Cuento
Soledad, compañera de ausencia ensangrentada. Silencio ensordecedor de mi alma.
No siempre fue así. De niño la vida brillaba, fueran días de lluvia o sol que abrasara.
Fue cuando poco antes de mi doceavo cumpleaños se acercó a mí un perro en la calle. No pude evitarlo. Murió ante mi mente, atropellado. Lloraban. Grité. Perdí el sentido. Desperté rodeado de gente extraña, estupefacta.
Me adelanté a lo que en ese momento pasaba.
Mi padre me consolaba. Lloraba. No podía contener mi llanto.

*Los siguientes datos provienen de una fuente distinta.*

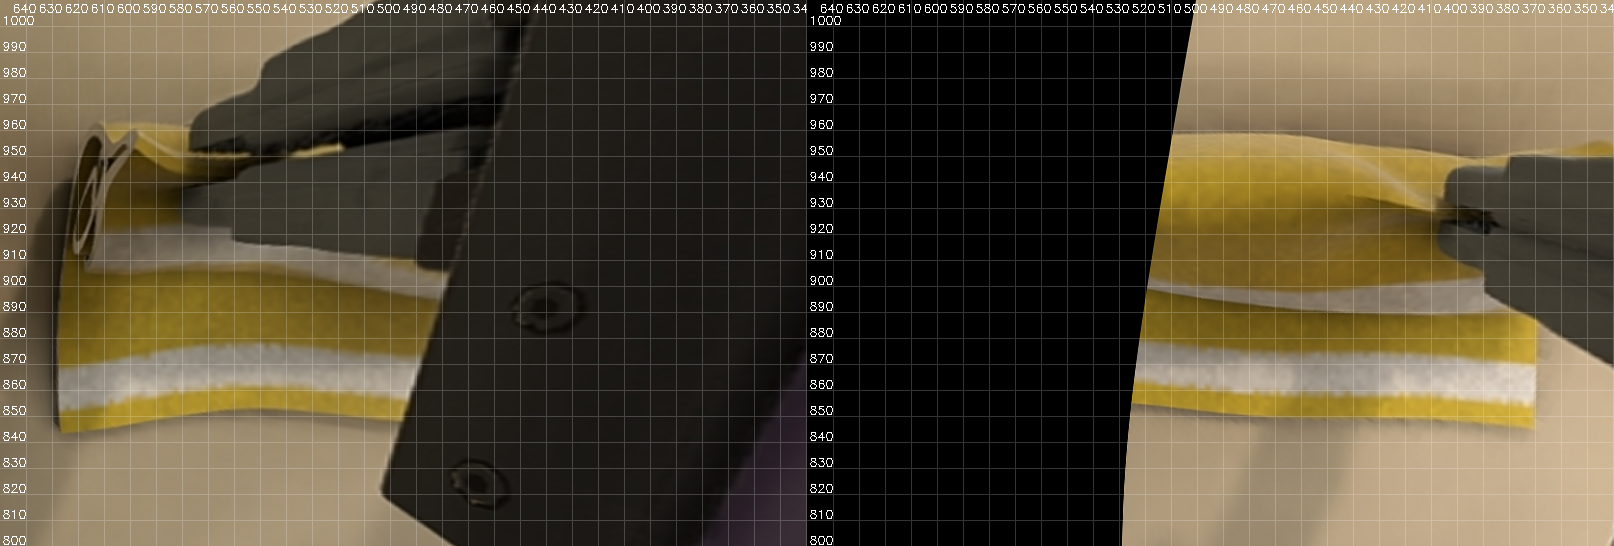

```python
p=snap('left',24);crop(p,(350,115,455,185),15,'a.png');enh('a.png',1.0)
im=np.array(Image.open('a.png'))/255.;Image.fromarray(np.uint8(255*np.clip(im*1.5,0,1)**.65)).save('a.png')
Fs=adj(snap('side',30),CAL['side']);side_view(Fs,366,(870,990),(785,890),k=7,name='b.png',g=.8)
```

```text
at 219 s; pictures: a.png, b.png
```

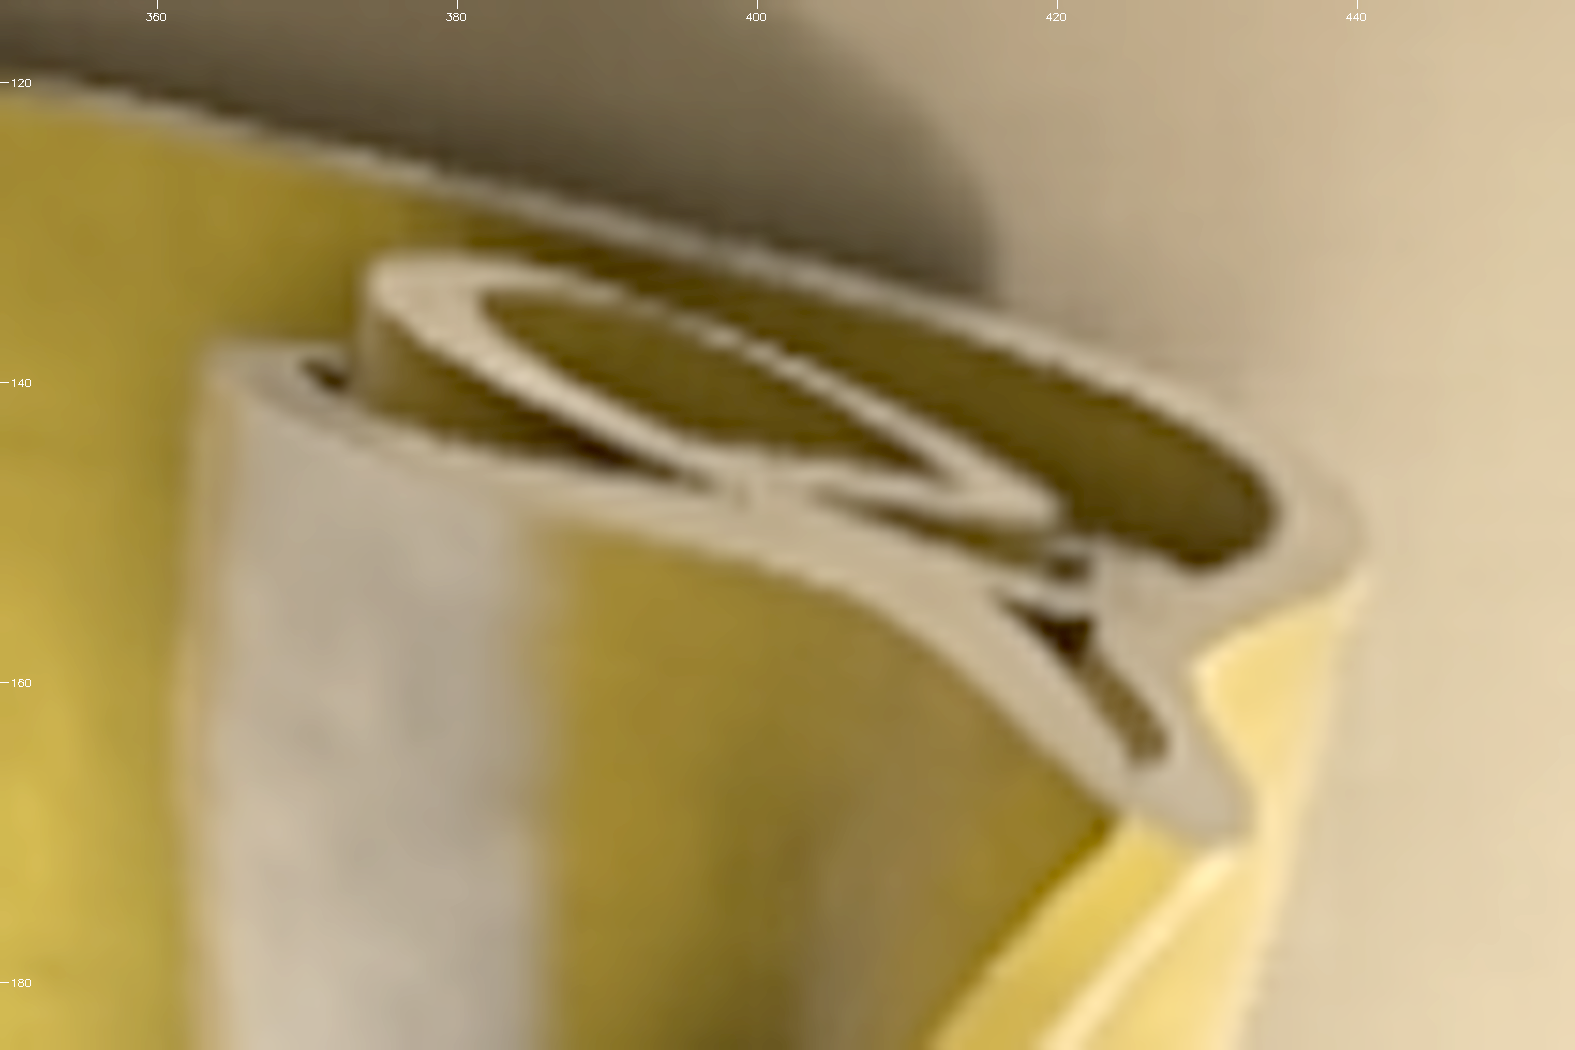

Mi madre, dos pasos atrás me miraba con espanto tapando su boca con las dos manos.
Ese día supe que algo malo pasaba.
No lo sabía cierto, pero intuía que el mundo cambiaba. Ya no amanecía tras una noche grata. Si estaba oscuro, me acurrucaba en el ángulo de la pared en que las paredes se juntaban. Hiciera frío o calor, yo temblaba.
Me alejé del mundo. Si hubiera podido borrar mi cara a los que conmigo se cruzaban…
Volvió a ocurrir. Fue ese niño que huía en un juego infantil.
_ A que no me pillas.
Chocó conmigo. Me arrodillé a sus pies.
De nuevo, lo vi. Muerte que atravesaba.
Cuando volví en mí, convulsionaba. El niño lloraba. Asustado me miraba mientras una mujer de él tiraba.